Process improvement on our end translates to more predictable crystallization, less batch failover, and easier analytical release for client teams. Ongoing collaborations often lead to custom derivative requests, such as altered acetylation patterns or multi-step pre-functionalization. We harness those projects to extend our core know-how and bring new technical solutions onto the production floor, investing not only in plant equipment but in analytical instrumentation and staff skillsets.

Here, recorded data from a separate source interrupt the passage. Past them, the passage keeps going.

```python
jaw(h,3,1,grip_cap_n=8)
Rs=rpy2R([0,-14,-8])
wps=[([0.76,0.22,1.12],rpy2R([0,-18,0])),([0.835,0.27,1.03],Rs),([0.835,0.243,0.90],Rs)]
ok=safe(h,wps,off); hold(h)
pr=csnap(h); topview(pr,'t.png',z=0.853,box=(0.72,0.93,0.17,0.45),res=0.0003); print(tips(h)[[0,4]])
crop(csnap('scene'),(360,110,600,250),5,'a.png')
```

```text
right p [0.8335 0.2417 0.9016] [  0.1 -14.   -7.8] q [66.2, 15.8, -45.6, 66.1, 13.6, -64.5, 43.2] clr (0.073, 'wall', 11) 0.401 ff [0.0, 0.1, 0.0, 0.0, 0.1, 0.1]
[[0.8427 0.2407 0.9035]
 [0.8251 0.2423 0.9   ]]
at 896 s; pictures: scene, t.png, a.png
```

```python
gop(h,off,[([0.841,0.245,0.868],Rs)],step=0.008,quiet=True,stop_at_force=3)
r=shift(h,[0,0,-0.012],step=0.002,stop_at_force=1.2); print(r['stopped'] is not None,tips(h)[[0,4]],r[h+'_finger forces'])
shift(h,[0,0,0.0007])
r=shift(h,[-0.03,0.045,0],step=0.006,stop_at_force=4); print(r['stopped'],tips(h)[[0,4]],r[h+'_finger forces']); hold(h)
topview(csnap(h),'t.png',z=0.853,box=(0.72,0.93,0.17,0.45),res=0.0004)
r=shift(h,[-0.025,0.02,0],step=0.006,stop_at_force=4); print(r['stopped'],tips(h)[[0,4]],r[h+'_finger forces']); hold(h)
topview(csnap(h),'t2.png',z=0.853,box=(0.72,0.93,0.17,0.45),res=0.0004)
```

Producing 1,2,3,5-Tetra-O-acetyl-β-D-ribofuranose at industrial scale for leading pharmaceutical and research partners provides a front-row seat to real-world needs and the complex regulatory, technical, and practical hurdles they face. We stand behind what we make—not just as a supplier, but as collaborators in the success of every compound and final product built on this versatile, reliable ribose backbone. Each improvement stems from hard-won experience, ongoing listening, and unwavering commitment to both our own plant safety and our customers’ downstream results. As nucleoside chemistry evolves, our product line and production philosophy evolve with it, grounded in daily reality and transparent partnership with the scientists who count on us.